The vast and interconnected network of wealth and power in the hands of the Supreme leader is indicative of a sophisticated monopoly over the Iranian economy. Doing business with Iran is to do business with Khamenei and the IRGC. Simultaneously, the significant revenues from this monopoly enable and primarily fund the regime’s terrorism, intransigence, and regional adventurism. 

Meanwhile, the above facts and figures show that the regime is strategically unstable due to these developments to keep pace with the demands of a growing population and a young demographic. According to The Economist, “The Islamic Republic’s labor force is expected to grow by 2.5% annually in the five years to 2020, equivalent to about 3 million new job seekers. The problem is thorniest for young people and women, for whom unemployment stands at 25.2% and 19.7% respectively.” These figures are, in part, obtained from official and ultraconservative estimates. 

Conclusion 

The regime has plundered Iran’s national wealth to fund its illicit and malign activities, such as export of terrorism, racing toward a nuclear weapon, and manufacturing ballistic missiles. This is in addition to the regime’s institutionalized corruption, which devours billions of dollars a year. 

It is now becoming clear why Iranians are willing to boycott the regime’s sham presidential elections. 

This article could be summarized in the following points: 

– Iranians are grappling with poverty, which results from the regime’s wrong economic policies, corruption, and plundering the national wealth. 

– Iran’s economic crisis has no solution under the current regime, no matter who Khamenei selects.
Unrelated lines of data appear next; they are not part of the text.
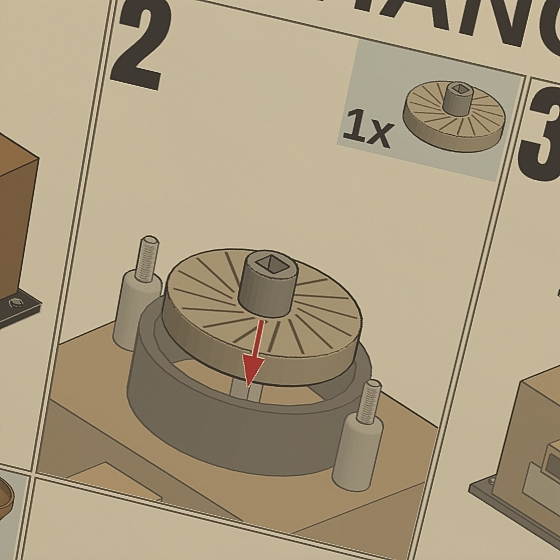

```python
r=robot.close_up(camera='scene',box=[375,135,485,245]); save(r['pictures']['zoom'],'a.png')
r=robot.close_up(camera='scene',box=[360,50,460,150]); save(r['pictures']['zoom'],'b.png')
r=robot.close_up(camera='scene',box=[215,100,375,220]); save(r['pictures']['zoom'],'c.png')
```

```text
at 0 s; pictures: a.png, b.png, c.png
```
Because the regime is the real reason for Iran’s economic crisis 

– Since Khamenei and the IRGC dominate Iran’s economy; namely, the “private” section, doing any business with the regime will only fuel its warmongering and oppression machine. 

As the people of Iran continue their protests and call for a nationwide boycott of the regime’s sham presidential elections, the international community should support their desire and not recognize the mullahs’ sham elections.